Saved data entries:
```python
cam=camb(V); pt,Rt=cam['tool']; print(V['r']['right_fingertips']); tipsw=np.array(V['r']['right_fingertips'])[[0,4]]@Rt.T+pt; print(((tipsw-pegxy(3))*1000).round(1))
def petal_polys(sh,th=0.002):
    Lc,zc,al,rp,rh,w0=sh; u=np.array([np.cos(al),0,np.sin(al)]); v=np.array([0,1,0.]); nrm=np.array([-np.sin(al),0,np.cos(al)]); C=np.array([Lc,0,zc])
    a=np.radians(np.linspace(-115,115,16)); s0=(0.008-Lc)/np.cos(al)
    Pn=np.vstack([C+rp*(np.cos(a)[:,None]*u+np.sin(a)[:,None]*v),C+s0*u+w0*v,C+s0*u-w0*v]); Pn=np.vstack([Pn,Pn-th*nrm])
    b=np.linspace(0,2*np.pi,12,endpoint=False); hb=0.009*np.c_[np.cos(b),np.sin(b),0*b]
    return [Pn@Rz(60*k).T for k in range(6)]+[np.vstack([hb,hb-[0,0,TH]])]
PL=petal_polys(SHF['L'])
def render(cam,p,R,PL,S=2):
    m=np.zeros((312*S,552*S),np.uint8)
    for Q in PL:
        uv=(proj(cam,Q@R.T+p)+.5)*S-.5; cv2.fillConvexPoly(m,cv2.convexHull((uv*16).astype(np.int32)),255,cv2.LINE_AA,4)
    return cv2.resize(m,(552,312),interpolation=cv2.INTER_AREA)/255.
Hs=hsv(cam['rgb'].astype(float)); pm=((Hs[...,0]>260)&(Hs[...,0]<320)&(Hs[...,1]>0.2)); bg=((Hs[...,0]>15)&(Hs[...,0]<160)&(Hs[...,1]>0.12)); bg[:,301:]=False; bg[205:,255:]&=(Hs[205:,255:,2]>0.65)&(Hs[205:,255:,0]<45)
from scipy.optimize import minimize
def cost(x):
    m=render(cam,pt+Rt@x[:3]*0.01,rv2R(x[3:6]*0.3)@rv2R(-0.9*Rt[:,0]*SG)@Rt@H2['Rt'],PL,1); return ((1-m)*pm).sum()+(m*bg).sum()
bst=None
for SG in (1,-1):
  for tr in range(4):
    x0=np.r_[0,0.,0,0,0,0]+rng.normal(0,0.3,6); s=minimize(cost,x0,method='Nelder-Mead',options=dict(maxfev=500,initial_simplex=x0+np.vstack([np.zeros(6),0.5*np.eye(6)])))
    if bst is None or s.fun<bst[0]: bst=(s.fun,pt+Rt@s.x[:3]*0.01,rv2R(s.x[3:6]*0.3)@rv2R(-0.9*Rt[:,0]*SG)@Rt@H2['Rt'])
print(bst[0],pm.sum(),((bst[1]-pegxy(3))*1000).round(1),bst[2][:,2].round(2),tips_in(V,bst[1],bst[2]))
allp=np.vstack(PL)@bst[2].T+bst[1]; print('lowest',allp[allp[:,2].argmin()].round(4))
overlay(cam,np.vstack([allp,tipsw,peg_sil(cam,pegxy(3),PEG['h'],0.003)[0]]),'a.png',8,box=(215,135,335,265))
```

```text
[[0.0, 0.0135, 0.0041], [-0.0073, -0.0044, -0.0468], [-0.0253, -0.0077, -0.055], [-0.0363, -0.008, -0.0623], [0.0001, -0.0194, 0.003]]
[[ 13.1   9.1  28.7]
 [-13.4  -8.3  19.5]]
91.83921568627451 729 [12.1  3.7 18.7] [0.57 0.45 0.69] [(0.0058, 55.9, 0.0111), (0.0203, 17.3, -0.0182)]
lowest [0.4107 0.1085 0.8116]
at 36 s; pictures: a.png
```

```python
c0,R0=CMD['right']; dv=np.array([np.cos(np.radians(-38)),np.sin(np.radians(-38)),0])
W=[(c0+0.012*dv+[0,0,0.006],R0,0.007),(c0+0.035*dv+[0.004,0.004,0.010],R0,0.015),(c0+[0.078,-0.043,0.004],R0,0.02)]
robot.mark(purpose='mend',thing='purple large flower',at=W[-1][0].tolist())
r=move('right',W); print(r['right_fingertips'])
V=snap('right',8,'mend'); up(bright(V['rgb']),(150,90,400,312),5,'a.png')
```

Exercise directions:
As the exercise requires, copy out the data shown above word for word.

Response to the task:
```python
cam=camb(V); pt,Rt=cam['tool']; print(V['r']['right_fingertips']); tipsw=np.array(V['r']['right_fingertips'])[[0,4]]@Rt.T+pt; print(((tipsw-pegxy(3))*1000).round(1))
def petal_polys(sh,th=0.002):
    Lc,zc,al,rp,rh,w0=sh; u=np.array([np.cos(al),0,np.sin(al)]); v=np.array([0,1,0.]); nrm=np.array([-np.sin(al),0,np.cos(al)]); C=np.array([Lc,0,zc])
    a=np.radians(np.linspace(-115,115,16)); s0=(0.008-Lc)/np.cos(al)
    Pn=np.vstack([C+rp*(np.cos(a)[:,None]*u+np.sin(a)[:,None]*v),C+s0*u+w0*v,C+s0*u-w0*v]); Pn=np.vstack([Pn,Pn-th*nrm])
    b=np.linspace(0,2*np.pi,12,endpoint=False); hb=0.009*np.c_[np.cos(b),np.sin(b),0*b]
    return [Pn@Rz(60*k).T for k in range(6)]+[np.vstack([hb,hb-[0,0,TH]])]
PL=petal_polys(SHF['L'])
def render(cam,p,R,PL,S=2):
    m=np.zeros((312*S,552*S),np.uint8)
    for Q in PL:
        uv=(proj(cam,Q@R.T+p)+.5)*S-.5; cv2.fillConvexPoly(m,cv2.convexHull((uv*16).astype(np.int32)),255,cv2.LINE_AA,4)
    return cv2.resize(m,(552,312),interpolation=cv2.INTER_AREA)/255.
Hs=hsv(cam['rgb'].astype(float)); pm=((Hs[...,0]>260)&(Hs[...,0]<320)&(Hs[...,1]>0.2)); bg=((Hs[...,0]>15)&(Hs[...,0]<160)&(Hs[...,1]>0.12)); bg[:,301:]=False; bg[205:,255:]&=(Hs[205:,255:,2]>0.65)&(Hs[205:,255:,0]<45)
from scipy.optimize import minimize
def cost(x):
    m=render(cam,pt+Rt@x[:3]*0.01,rv2R(x[3:6]*0.3)@rv2R(-0.9*Rt[:,0]*SG)@Rt@H2['Rt'],PL,1); return ((1-m)*pm).sum()+(m*bg).sum()
bst=None
for SG in (1,-1):
  for tr in range(4):
    x0=np.r_[0,0.,0,0,0,0]+rng.normal(0,0.3,6); s=minimize(cost,x0,method='Nelder-Mead',options=dict(maxfev=500,initial_simplex=x0+np.vstack([np.zeros(6),0.5*np.eye(6)])))
    if bst is None or s.fun<bst[0]: bst=(s.fun,pt+Rt@s.x[:3]*0.01,rv2R(s.x[3:6]*0.3)@rv2R(-0.9*Rt[:,0]*SG)@Rt@H2['Rt'])
print(bst[0],pm.sum(),((bst[1]-pegxy(3))*1000).round(1),bst[2][:,2].round(2),tips_in(V,bst[1],bst[2]))
allp=np.vstack(PL)@bst[2].T+bst[1]; print('lowest',allp[allp[:,2].argmin()].round(4))
overlay(cam,np.vstack([allp,tipsw,peg_sil(cam,pegxy(3),PEG['h'],0.003)[0]]),'a.png',8,box=(215,135,335,265))
```

```text
[[0.0, 0.0135, 0.0041], [-0.0073, -0.0044, -0.0468], [-0.0253, -0.0077, -0.055], [-0.0363, -0.008, -0.0623], [0.0001, -0.0194, 0.003]]
[[ 13.1   9.1  28.7]
 [-13.4  -8.3  19.5]]
91.83921568627451 729 [12.1  3.7 18.7] [0.57 0.45 0.69] [(0.0058, 55.9, 0.0111), (0.0203, 17.3, -0.0182)]
lowest [0.4107 0.1085 0.8116]
at 36 s; pictures: a.png
```

```python
c0,R0=CMD['right']; dv=np.array([np.cos(np.radians(-38)),np.sin(np.radians(-38)),0])
W=[(c0+0.012*dv+[0,0,0.006],R0,0.007),(c0+0.035*dv+[0.004,0.004,0.010],R0,0.015),(c0+[0.078,-0.043,0.004],R0,0.02)]
robot.mark(purpose='mend',thing='purple large flower',at=W[-1][0].tolist())
r=move('right',W); print(r['right_fingertips'])
V=snap('right',8,'mend'); up(bright(V['rgb']),(150,90,400,312),5,'a.png')
```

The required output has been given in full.